The consumer rights organization EFF-Austin praised the act for addressing concrete harms. AI legal expert Matthew Murrell also said that TRAIGA would strengthen consumer rights and privacy protections.

CBS News reported that additional supporters described the legislation as intended to reduce risks associated with AI and allow private sector innovation.

=== Criticism ===
Texas Appleseed, a nonprofit advocacy organization, stated that while it did not oppose the bill, it was concerned that the Texas Artificial Intelligence Council lacks sufficient authority over the regulatory sandbox program.

EFF-Austin noted that the Act does not include a private right of action, which the organization indicated would provide a more meaningful enforcement mechanism for consumers.

The Texas Tribune also reported that some critics maintained that the legislation could create legal uncertainty for businesses.

== Legal analysis ==
Legal commentators note that, as one of the first states to pass AI legislation, TRAIGA may serve as an example for other states.
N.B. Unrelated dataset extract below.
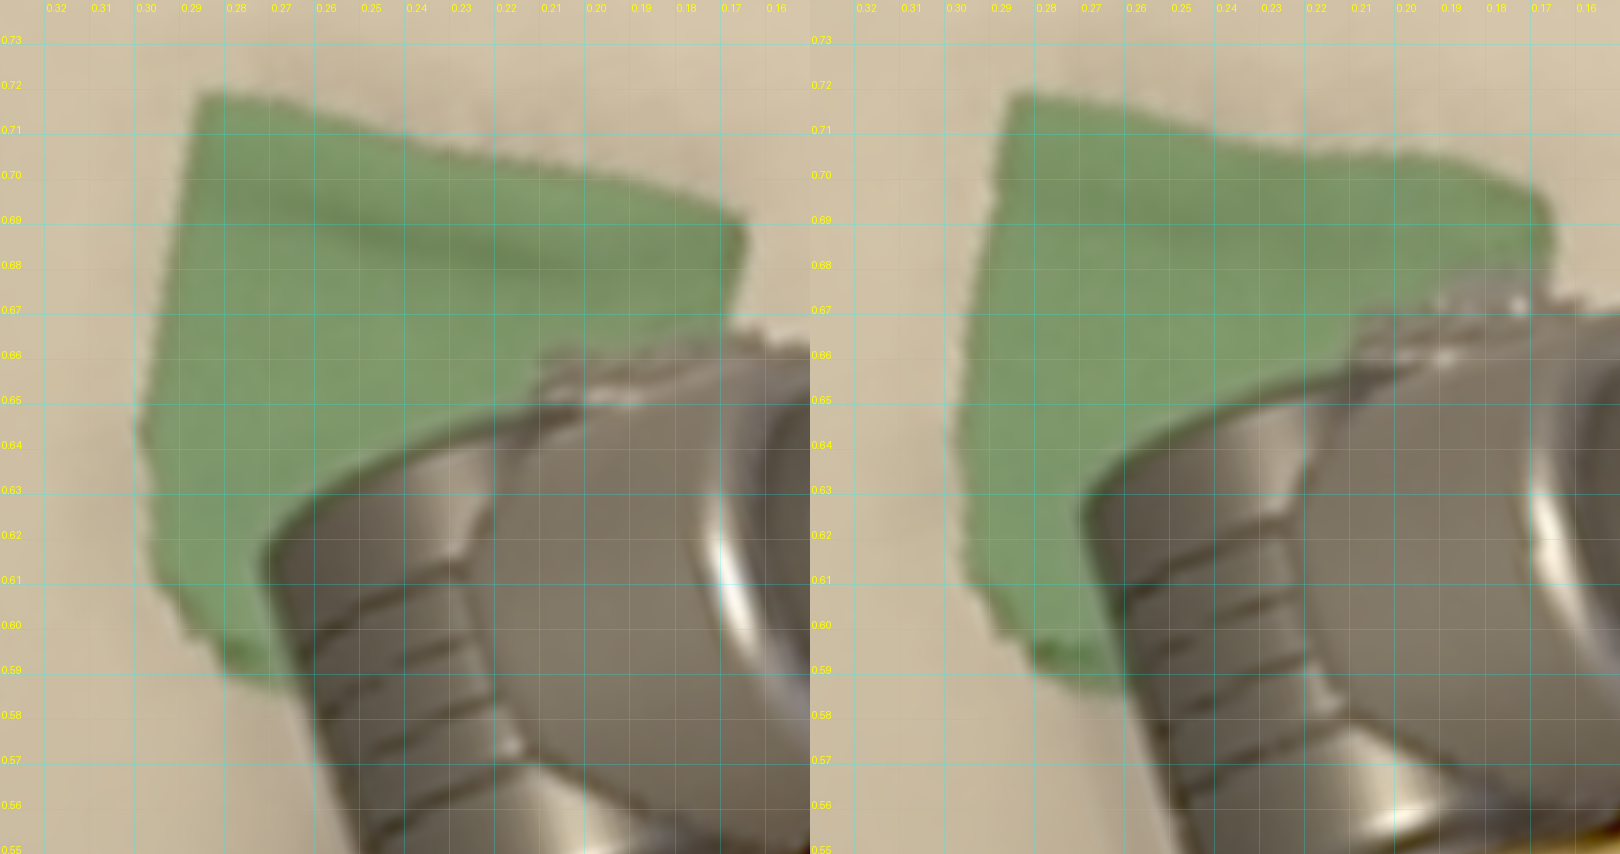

Legal commentators have compared TRAIGA to the EU Artificial Intelligence Act, the Colorado Artificial Intelligence Act, and Executive Order 14179. Observers note that, like the EU Artificial Intelligence Act, TRAIGA prohibits the intentional development or deployment of artificial intelligence systems for certain unlawful purposes, including for discrimination against protected classes and for the creation of unlawful deepfakes.

In contrast, TRAIGA adopts an intent-based standard for discrimination, which requires proof of purposeful conduct rather than disparate impact. Commentators have described this approach as more closely aligned with the Trump administration's policy priorities. TRAIGA is also characterized as narrower in scope than the EU Artificial Intelligence Act and the Colorado AI Act.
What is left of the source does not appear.